Those ballyhooed mano a mano fistfights in Texas oil films never quite disguise that it’s the family melodrama that propels them. (Remember Dorothy Malone fondling her phallic derricks in Written on the Wind or oil-coated James Dean crowing “I’m a rich’un” before grabbing discontented wife Elizabeth Taylor in Giant.) Flowing Gold’s gentler family melodrama opens by introducing the Briskows, a proto-Beverly Hillbillies homesteader family of four: good-hearted Ma (Josephine Crowell), sensible Pa (Bert Woodruff), comically dim adult son Buddy (John Roche), and diamond-in-the-rough daughter Allie (Swedish-born Anna Q. Nilsson, in a curiously small role for the credited lead). The film shifts Beach’s story politically leftward by adding an opening scene, missing from the book, of bad banker Henry Nelson (Crauford Kent) threatening foreclosure on their drought-ravaged farm. After our family strikes “black gold, Texas tea” (to quote the Beverly Hillbillies’ catchy theme), comedy comes in their attempts to ape wealthy ways in Dallas (“a small New York”). As with many adaptations from novels, the storyline here can get dizzyingly complicated, thanks to the film retaining so many of the book’s characters. Beyond the town sheriff and judge, the various motley schemers and their grubby henchmen, we are met with three sets of fathers and children. The two daughters vie for the affection of our hero, but only the toughest will be his match in the end.
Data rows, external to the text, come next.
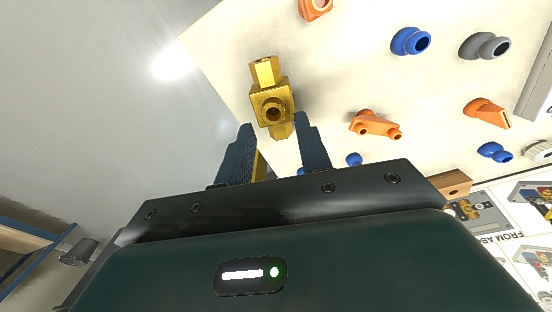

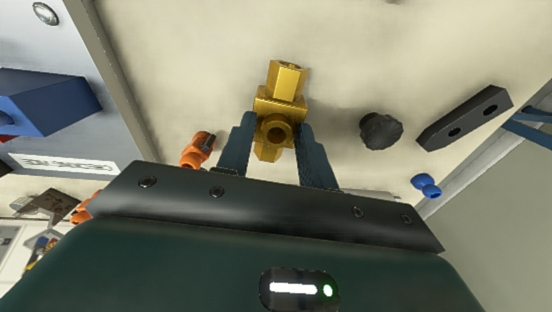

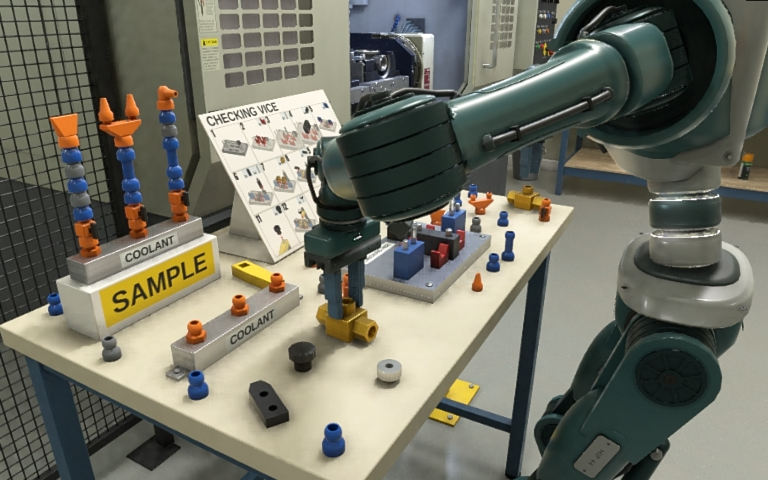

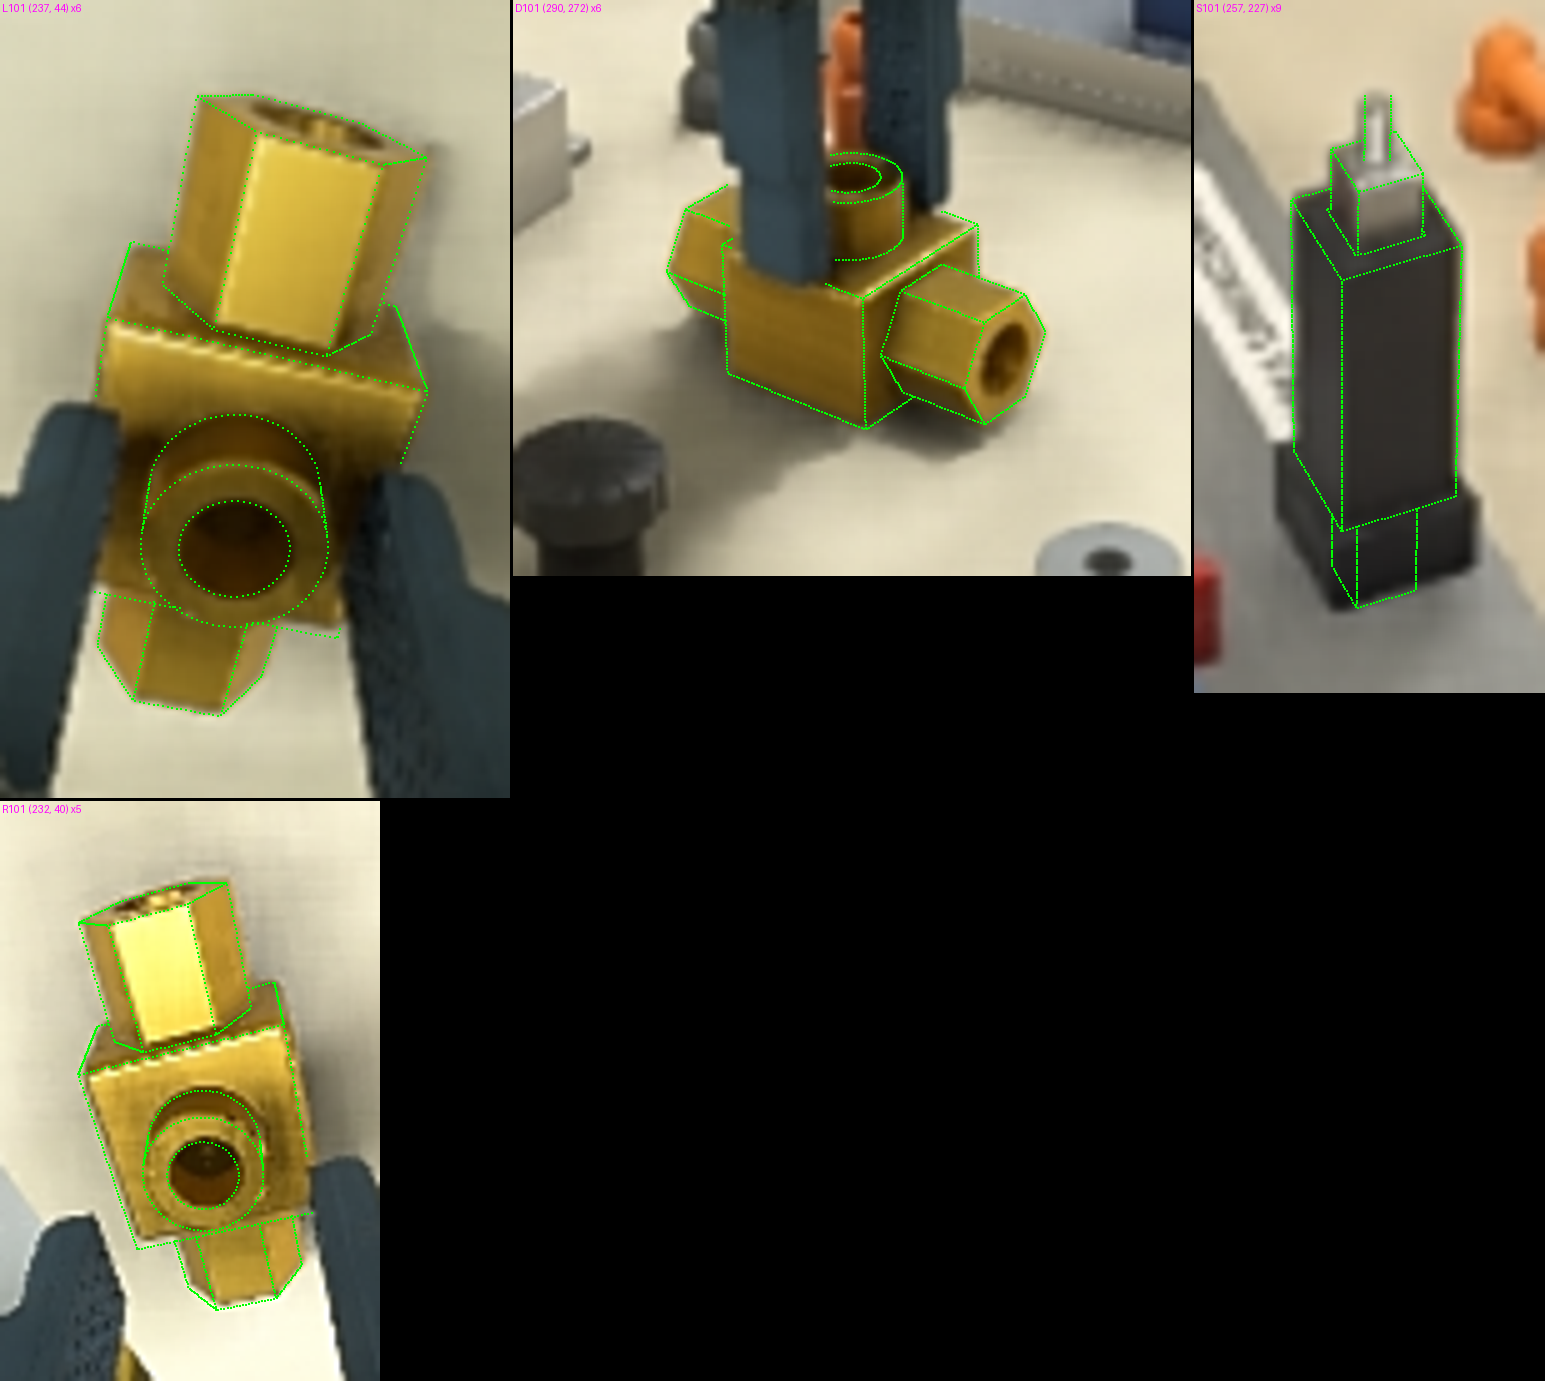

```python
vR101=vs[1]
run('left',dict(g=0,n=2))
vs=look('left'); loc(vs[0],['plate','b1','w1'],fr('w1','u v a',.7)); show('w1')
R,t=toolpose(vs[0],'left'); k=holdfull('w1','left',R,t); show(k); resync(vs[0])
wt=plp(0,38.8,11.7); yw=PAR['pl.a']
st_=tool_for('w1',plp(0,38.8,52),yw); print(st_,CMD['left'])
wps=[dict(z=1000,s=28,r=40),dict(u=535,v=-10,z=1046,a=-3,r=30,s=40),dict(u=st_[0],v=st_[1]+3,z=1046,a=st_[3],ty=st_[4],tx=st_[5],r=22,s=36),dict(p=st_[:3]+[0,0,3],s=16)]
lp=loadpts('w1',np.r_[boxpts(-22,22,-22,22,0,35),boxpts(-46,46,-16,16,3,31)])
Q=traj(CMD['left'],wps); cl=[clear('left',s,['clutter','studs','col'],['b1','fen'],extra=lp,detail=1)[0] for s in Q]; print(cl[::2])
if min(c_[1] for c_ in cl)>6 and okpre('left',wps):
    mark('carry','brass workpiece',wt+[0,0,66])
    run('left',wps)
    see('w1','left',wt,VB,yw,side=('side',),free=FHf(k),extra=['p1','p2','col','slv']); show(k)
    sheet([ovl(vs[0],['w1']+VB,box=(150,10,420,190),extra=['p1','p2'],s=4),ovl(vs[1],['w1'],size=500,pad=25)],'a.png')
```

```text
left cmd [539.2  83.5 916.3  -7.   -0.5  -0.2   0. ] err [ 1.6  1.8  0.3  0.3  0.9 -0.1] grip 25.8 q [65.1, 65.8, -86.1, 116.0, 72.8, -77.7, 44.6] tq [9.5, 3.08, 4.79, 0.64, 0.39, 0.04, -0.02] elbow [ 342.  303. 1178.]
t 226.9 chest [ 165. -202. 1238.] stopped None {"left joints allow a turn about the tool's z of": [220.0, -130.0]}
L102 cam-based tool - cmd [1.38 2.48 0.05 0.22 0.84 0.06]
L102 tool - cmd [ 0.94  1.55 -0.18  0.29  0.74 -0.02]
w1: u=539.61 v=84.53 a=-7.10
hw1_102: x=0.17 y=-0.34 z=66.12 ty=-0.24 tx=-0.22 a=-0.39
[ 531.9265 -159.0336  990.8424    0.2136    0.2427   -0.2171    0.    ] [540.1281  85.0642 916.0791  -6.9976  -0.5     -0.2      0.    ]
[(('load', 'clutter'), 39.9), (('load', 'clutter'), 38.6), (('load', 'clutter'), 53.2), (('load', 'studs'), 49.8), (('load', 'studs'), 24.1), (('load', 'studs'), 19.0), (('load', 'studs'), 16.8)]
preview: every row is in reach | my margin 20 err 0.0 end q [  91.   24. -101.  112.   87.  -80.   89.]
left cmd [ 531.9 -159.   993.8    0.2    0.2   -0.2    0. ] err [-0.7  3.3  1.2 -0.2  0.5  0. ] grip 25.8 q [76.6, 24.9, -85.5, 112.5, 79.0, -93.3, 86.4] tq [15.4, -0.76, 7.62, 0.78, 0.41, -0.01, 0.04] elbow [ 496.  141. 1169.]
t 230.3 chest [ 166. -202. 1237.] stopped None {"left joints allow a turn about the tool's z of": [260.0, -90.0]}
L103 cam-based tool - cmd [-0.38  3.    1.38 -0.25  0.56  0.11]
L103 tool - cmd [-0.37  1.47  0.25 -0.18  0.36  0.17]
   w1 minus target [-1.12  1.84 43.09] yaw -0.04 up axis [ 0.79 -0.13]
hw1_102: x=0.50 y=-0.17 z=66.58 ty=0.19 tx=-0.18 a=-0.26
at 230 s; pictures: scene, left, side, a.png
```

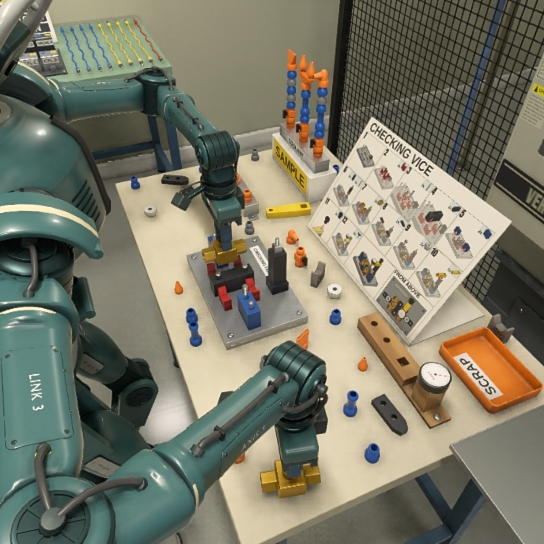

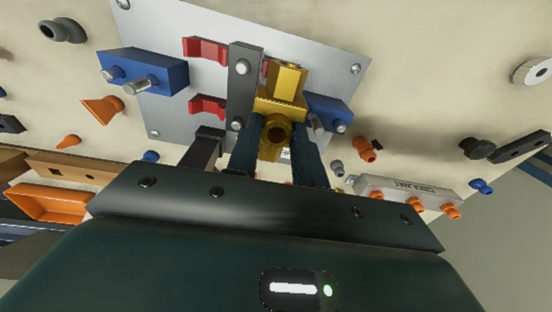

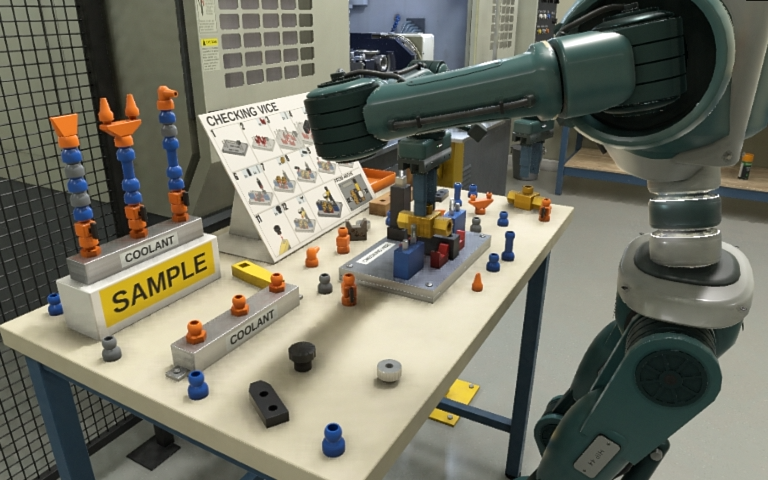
In the film’s thrilling final reel—“a whopper of realism,” in Exhibitors Trade Review’s words—Allie must save Calvin from death by fire and a torrential storm. Anna Q. Nilsson draws on action heroine skills honed back in her Kalem one-reelers of the early 1910s, although she sensibly relied on a stuntwoman for Allie’s dive into the turbulent waters covered with burning oil. The huge wooden derrick was burned, before the Hollywood Fire Department was called out by worried residents, near the intersection of Melrose and Highland Avenues (where now, fittingly, there’s a gas station on one corner and an oil change station on another). Flowing Gold had begun with Allie’s pathetic efforts with a watering can to revive her desiccated flower garden. The deluge conclusion brings things full circle by neatly bookending the West’s boom-or-bust rainfall options: destructive floods or killing droughts.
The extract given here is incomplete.